Scozia, la svolta dei traghetti è finalmente iniziata: dopo anni di ritardi arrivano le nuove navi CalMac
Per chi segue il mondo dei traghetti, quello che sta accadendo in Scozia è probabilmente una delle vicende più affascinanti e controverse degli ultimi vent’anni. Dopo anni di ritar…
Per chi segue il mondo dei traghetti, quello che sta accadendo in Scozia è probabilmente una delle vicende più affascinanti e controverse degli ultimi vent’anni.
Dopo anni di ritardi, polemiche politiche, costi lievitati e una flotta sempre più anziana, Caledonian MacBrayne (CalMac) sta finalmente iniziando a rinnovare i collegamenti tra la terraferma scozzese e le isole Ebridi. Un cambiamento atteso da migliaia di residenti, ma anche da tutti gli appassionati di navigazione che hanno seguito la cosiddetta "Scottish Ferry Fiasco", una delle crisi più discusse nella storia recente del trasporto marittimo europeo.
Chi è CalMac?
Per molti italiani il nome dice poco, ma in Scozia CalMac è molto più di una semplice compagnia di navigazione.
Gestisce oltre 30 collegamenti marittimi tra la costa occidentale della Scozia e le isole Ebridi, trasportando ogni anno milioni di passeggeri, residenti, turisti, camion, autobus e merci.
Per molte comunità insulari il traghetto non è un mezzo di trasporto alternativo.
È l’unico collegamento stabile con il resto del Paese.
Quando una nave si ferma per un guasto, un’intera isola rischia di restare isolata.
Una flotta sempre più anziana
Negli ultimi anni CalMac si è trovata ad affrontare un problema enorme.
Gran parte della flotta ha ormai superato i 30 o addirittura i 40 anni di servizio.
Le manutenzioni sono diventate sempre più frequenti.
I guasti hanno provocato centinaia di cancellazioni e modifiche agli orari.

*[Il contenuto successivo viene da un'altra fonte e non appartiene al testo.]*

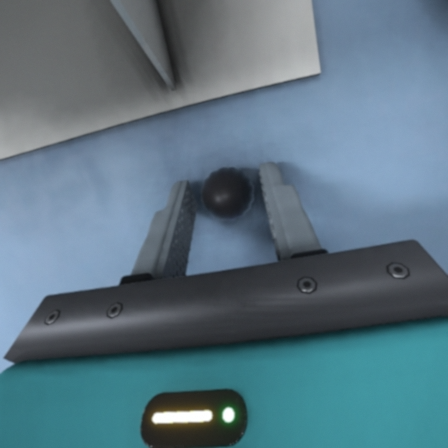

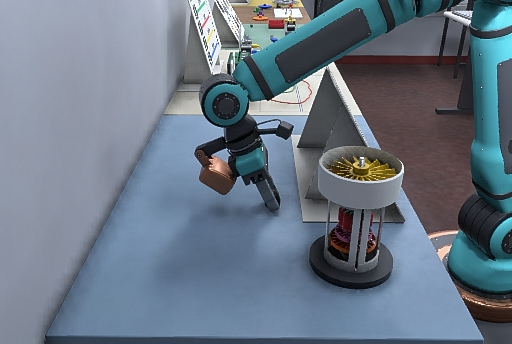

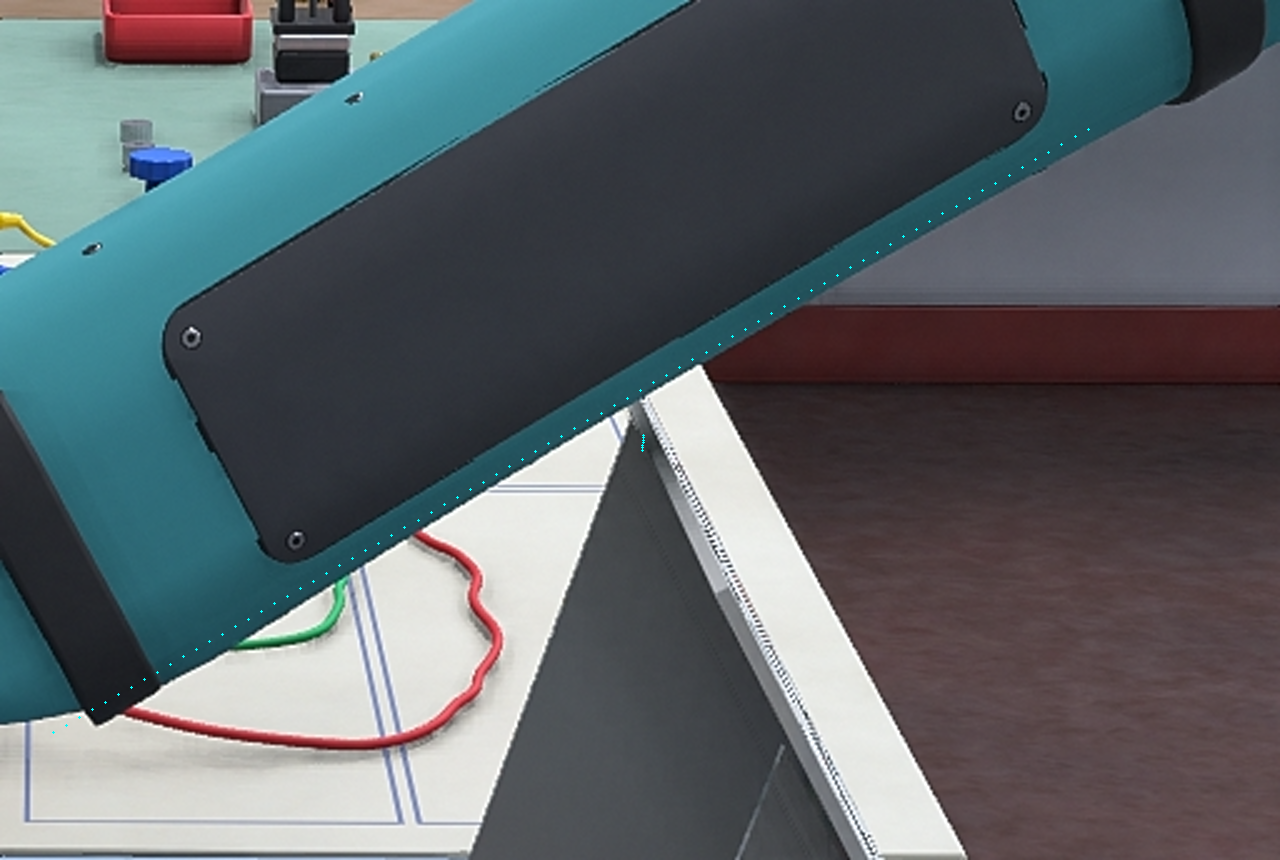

Durante l’estate, quando il traffico turistico raggiunge il massimo, basta il fermo tecnico di una sola nave per creare un effetto domino su tutta la rete.
Il caso Glen Sannox
La nave simbolo di questa lunga vicenda è senza dubbio MV Glen Sannox.
Ordinata nel 2015 ai cantieri Ferguson Marine, avrebbe dovuto entrare in servizio pochi anni dopo.
Invece il progetto è stato travolto da problemi tecnici, modifiche progettuali, difficoltà finanziarie del cantiere e continui rinvii.
I costi sono aumentati in modo considerevole e la nave è stata consegnata con anni di ritardo, diventando uno dei casi più discussi della politica scozzese.
Oggi, finalmente, Glen Sannox è operativa e rappresenta il primo tassello del rinnovamento della flotta. Arriva anche la nuova Isle of Islay
La vera novità del 2026 è però l’entrata in servizio della MV Isle of Islay, la prima di una serie di quattro nuove unità costruite dal cantiere turco Cemre Shipyard.
La nave è entrata in servizio sulla rotta Kennacraig – Islay, una delle più importanti per l’arcipelago delle Ebridi.
Dal punto di vista tecnico troviamo:
circa 95 metri di lunghezza; capacità di 450 passeggeri; oltre 100 automobili; propulsione diesel-elettrica con sistemi progettati per ridurre consumi ed emissioni; predisposizione per l’alimentazione elettrica da terra nei porti (shore power). Non tutto è andato liscio
L’ingresso in servizio della nuova nave non è stato però privo di problemi.
Pochi mesi dopo l’avvio delle operazioni, Isle of Islay è dovuta rientrare temporaneamente in bacino per interventi in garanzia, compreso un problema al portellone di prua e altri difetti minori. Si tratta di lavori abbastanza comuni sulle nuove costruzioni, ma la notizia ha inevitabilmente riacceso il dibattito in Scozia dopo anni di ritardi e polemiche.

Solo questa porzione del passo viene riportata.